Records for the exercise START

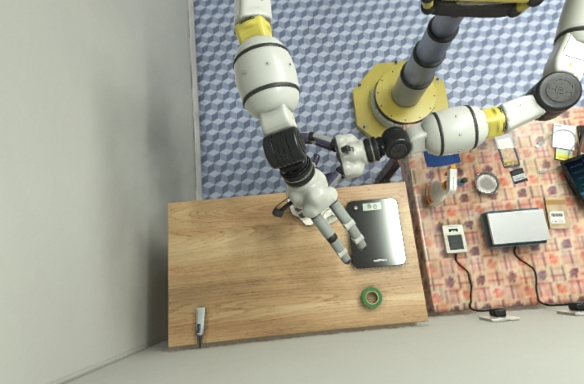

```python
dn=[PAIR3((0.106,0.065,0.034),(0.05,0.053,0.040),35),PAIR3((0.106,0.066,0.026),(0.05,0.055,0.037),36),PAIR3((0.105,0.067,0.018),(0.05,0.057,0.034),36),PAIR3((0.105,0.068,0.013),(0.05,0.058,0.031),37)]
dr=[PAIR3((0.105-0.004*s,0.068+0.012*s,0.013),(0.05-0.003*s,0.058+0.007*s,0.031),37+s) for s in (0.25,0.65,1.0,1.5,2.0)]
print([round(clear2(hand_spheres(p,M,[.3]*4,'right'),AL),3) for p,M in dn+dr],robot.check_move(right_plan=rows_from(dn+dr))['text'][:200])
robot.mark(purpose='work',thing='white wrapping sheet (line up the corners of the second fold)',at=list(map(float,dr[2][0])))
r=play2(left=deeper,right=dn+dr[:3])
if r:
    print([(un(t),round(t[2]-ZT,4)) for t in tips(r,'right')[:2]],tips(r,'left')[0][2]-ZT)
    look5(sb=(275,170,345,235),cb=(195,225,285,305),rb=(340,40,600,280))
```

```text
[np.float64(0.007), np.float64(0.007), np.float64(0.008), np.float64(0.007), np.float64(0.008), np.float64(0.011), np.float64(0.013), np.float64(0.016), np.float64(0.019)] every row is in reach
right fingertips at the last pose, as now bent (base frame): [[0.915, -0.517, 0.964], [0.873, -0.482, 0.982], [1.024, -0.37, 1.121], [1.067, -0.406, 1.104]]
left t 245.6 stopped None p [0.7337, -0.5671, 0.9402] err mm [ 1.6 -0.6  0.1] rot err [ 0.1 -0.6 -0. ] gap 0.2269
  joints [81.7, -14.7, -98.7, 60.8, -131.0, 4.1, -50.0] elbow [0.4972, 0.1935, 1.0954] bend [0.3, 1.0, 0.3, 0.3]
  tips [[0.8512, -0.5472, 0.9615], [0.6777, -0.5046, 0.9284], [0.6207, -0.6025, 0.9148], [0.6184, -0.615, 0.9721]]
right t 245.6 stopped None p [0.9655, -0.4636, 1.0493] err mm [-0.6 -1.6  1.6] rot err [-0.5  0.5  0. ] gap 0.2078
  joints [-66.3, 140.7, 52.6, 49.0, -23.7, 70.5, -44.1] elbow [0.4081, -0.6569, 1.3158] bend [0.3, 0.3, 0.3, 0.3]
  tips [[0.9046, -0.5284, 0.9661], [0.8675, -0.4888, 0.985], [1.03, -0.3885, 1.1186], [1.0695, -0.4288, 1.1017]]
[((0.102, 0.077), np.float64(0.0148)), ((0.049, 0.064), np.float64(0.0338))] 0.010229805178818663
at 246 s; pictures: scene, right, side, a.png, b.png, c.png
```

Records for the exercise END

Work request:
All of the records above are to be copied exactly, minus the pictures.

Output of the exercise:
```python
dn=[PAIR3((0.106,0.065,0.034),(0.05,0.053,0.040),35),PAIR3((0.106,0.066,0.026),(0.05,0.055,0.037),36),PAIR3((0.105,0.067,0.018),(0.05,0.057,0.034),36),PAIR3((0.105,0.068,0.013),(0.05,0.058,0.031),37)]
dr=[PAIR3((0.105-0.004*s,0.068+0.012*s,0.013),(0.05-0.003*s,0.058+0.007*s,0.031),37+s) for s in (0.25,0.65,1.0,1.5,2.0)]
print([round(clear2(hand_spheres(p,M,[.3]*4,'right'),AL),3) for p,M in dn+dr],robot.check_move(right_plan=rows_from(dn+dr))['text'][:200])
robot.mark(purpose='work',thing='white wrapping sheet (line up the corners of the second fold)',at=list(map(float,dr[2][0])))
r=play2(left=deeper,right=dn+dr[:3])
if r:
    print([(un(t),round(t[2]-ZT,4)) for t in tips(r,'right')[:2]],tips(r,'left')[0][2]-ZT)
    look5(sb=(275,170,345,235),cb=(195,225,285,305),rb=(340,40,600,280))
```

```text
[np.float64(0.007), np.float64(0.007), np.float64(0.008), np.float64(0.007), np.float64(0.008), np.float64(0.011), np.float64(0.013), np.float64(0.016), np.float64(0.019)] every row is in reach
right fingertips at the last pose, as now bent (base frame): [[0.915, -0.517, 0.964], [0.873, -0.482, 0.982], [1.024, -0.37, 1.121], [1.067, -0.406, 1.104]]
left t 245.6 stopped None p [0.7337, -0.5671, 0.9402] err mm [ 1.6 -0.6  0.1] rot err [ 0.1 -0.6 -0. ] gap 0.2269
  joints [81.7, -14.7, -98.7, 60.8, -131.0, 4.1, -50.0] elbow [0.4972, 0.1935, 1.0954] bend [0.3, 1.0, 0.3, 0.3]
  tips [[0.8512, -0.5472, 0.9615], [0.6777, -0.5046, 0.9284], [0.6207, -0.6025, 0.9148], [0.6184, -0.615, 0.9721]]
right t 245.6 stopped None p [0.9655, -0.4636, 1.0493] err mm [-0.6 -1.6  1.6] rot err [-0.5  0.5  0. ] gap 0.2078
  joints [-66.3, 140.7, 52.6, 49.0, -23.7, 70.5, -44.1] elbow [0.4081, -0.6569, 1.3158] bend [0.3, 0.3, 0.3, 0.3]
  tips [[0.9046, -0.5284, 0.9661], [0.8675, -0.4888, 0.985], [1.03, -0.3885, 1.1186], [1.0695, -0.4288, 1.1017]]
[((0.102, 0.077), np.float64(0.0148)), ((0.049, 0.064), np.float64(0.0338))] 0.010229805178818663
at 246 s; pictures: scene, right, side, a.png, b.png, c.png
```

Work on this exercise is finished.